Selon le général rebelle, ce devrait permettre que ses « préoccupations trouvent des réponses adéquates dans les brefs délais et que la paix et la sécurité reviennent au Nord et Sud-Kivu ». Dans sa déclaration lue à cette occasion par le chef de sa délégation, le CNDP relève plusieurs de ses revendications fondamentales notamment en ce que ce mouvement politico-militaire demande au président de la République ainsi qu’au gouvernement de s’investir totalement dans la promotion, au sein du peuple congolais, de la culture de réconciliation nationale et interethnique, de paix, de tolérance et d’acceptation mutuelle.

LES EXIGENCES DE NKUNDA

- Il demande le rétablissement de la Commission « Vérité et Réconciliation » qui devra être doté d’un leadership à la hauteur de sa tâche ainsi que des ressources humaines, matérielles et financières conséquentes. Le CNDP « demande expressément et fermement que les autorités de notre pays, mais aussi notre peuple dans son ensemble et dans toute sa diversité prennent l’exacte mesure de la menace FDLR/ex FAR/Interahamwe, ADF/NALU, LRA, FNL/Palipehutu et ne capitulent pas devant elles ».

- Pour le mouvement de Nkunda, les autorités de la RDC doivent faire montre d’une détermination sans faille pour débarrasser le Kivu en particulier et le pays en général de ces forces génocidaires.

- Le CNDP demande instamment au gouvernement qu’il soit permis à tous les Congolais exilés et/ou expatriés contre leur volonté de rentrer au pays, surtout s’ils n’ont pas eu la chance de participer au processus électoral, mais tout au moins qu’il leur soit donnée celle de participer à l’œuvre de la reconstruction nationale.

LE RETOUR DE BEMBA ET LA LIBERATION DES PRISONNIERS POLITIQUES

- Il pense spécialement à la nécessité de permettre le rapatriement et la réinsertion des Congolais réfugiés dans les pays voisins, « mais aussi au retour, sans conditions et dans la sécurité, de notre compatriote Jean-Pierre Bemba Gombo, ancien vice-président de la République et leader naturel de l’Opposition parlementaire ».

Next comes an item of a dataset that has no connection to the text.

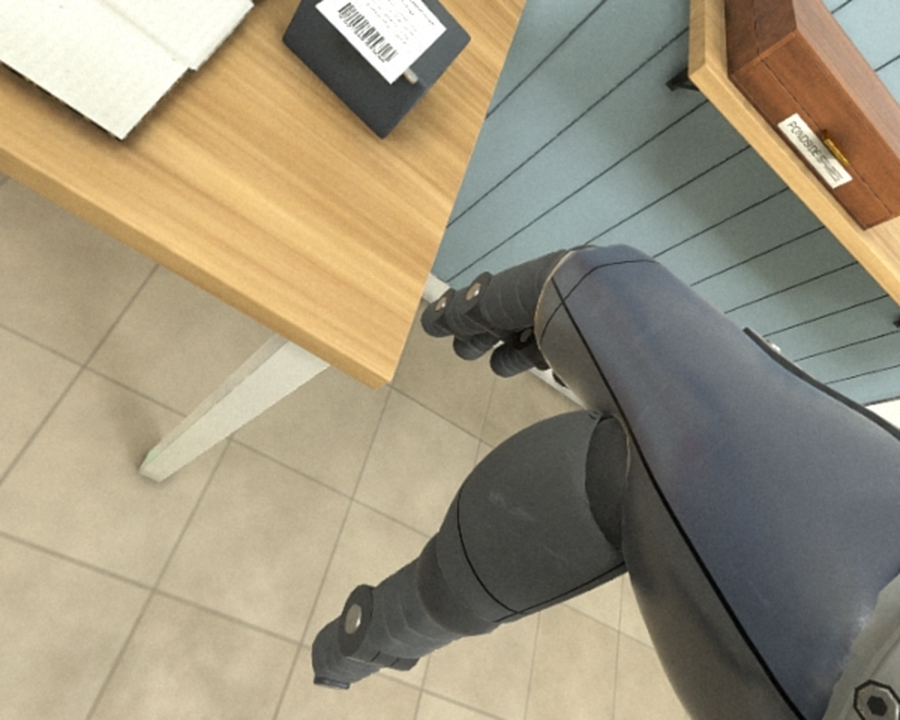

- Le CNDP demande au gouvernement de favoriser le retour des déplacés internes dans leurs foyers, de leur apporter une assistance en vivres et non-vivres nécessaires à la soudure entre les saisons culturales et la formation d’une armée nationale et républicaine capable de rassurer et de protéger tous les Congolais, sans discrimination aucune. Une telle armée, estime le mouvement de Nkunda, « ne peut sortir que d’un processus de brassage complètement revisité, parce que la formule actuelle a plus que montré ses limites, elle a manifestement échoué ».

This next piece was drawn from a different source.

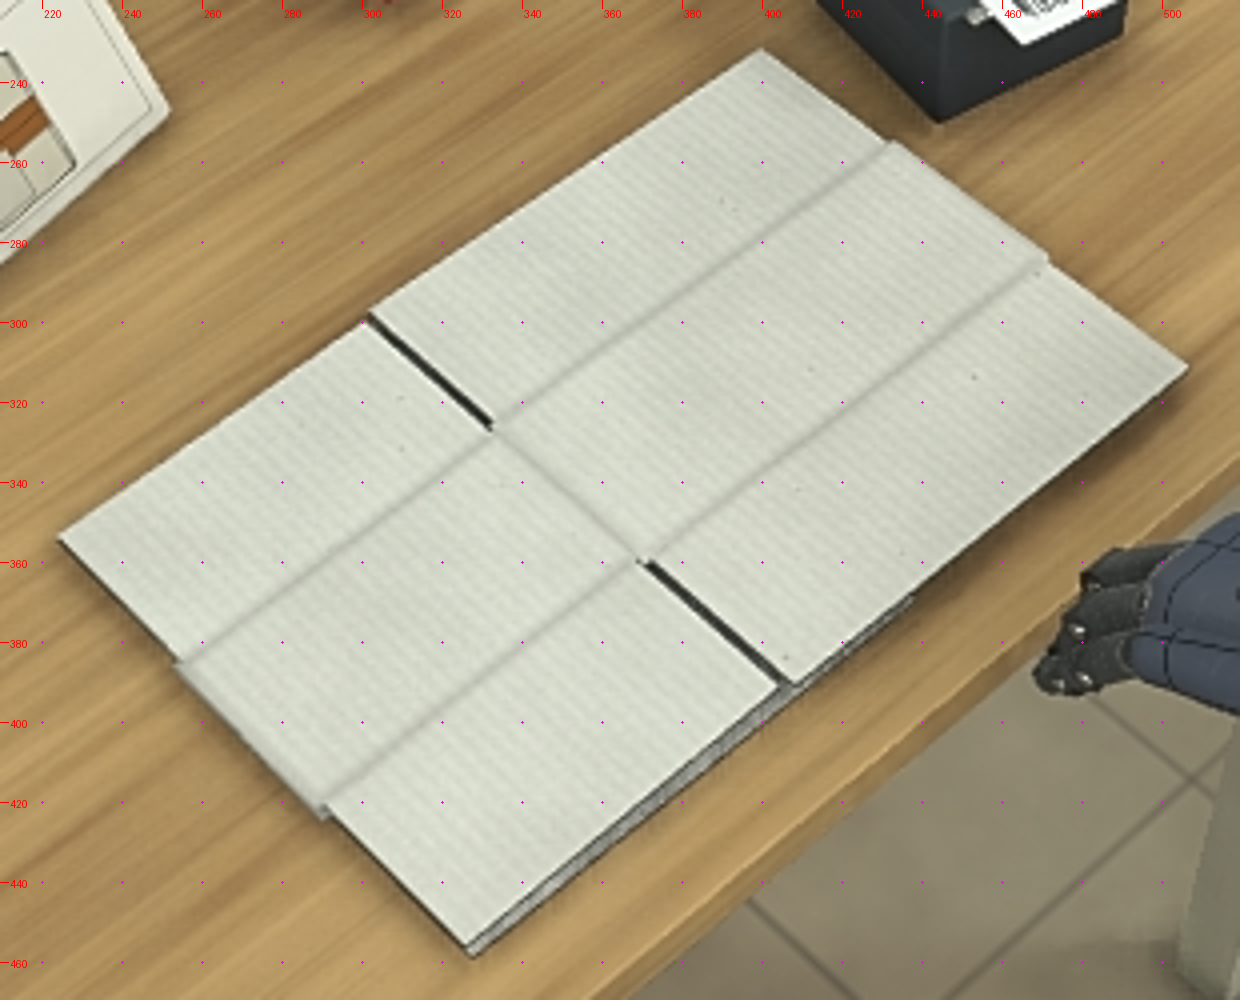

- Le CNDP exige la restauration de la dignité du Congo et des congolais et condamne sans réserve les pratiques actuellement en vigueur consistant à soustraire des concitoyens, contre leur gré, au juge que les lois nationales leurs assignent, en les extradant vers des juridictions supranationales.

- Le CNDP évoque des mandats d’arrêt qui auraient été émis contre certains parmi ses Chefs militaires qu’il déclare sans fondements et demande leur retrait pur et simple.

- Il exige, en outre, la libération sans conditions, de tous les prisonniers politiques et de toutes les personnes arrêtées et détenues illégalement dans des conditions inhumaines et soumises à des traitements cruels et dégradants au simple motif de collaboration et/ou de sympathie envers le CNDP.

- Il demande enfin au gouvernement de mettre fin à ses pratiques qui consistent à créer des milices supplétives à son armée et qui sont l’expression illégale de sa volonté. La déclaration du CNDP situe dans ce cadre « l’activité de la nébuleuse » Mai-Mai, du PARECO et des autres.

Le CNDP se déclare cependant « solennellement prêt à apporter une contribution significative, ici et maintenant, dans la recherche de solutions pour une paix durable dans notre pays en général et au Kivu en particulier ».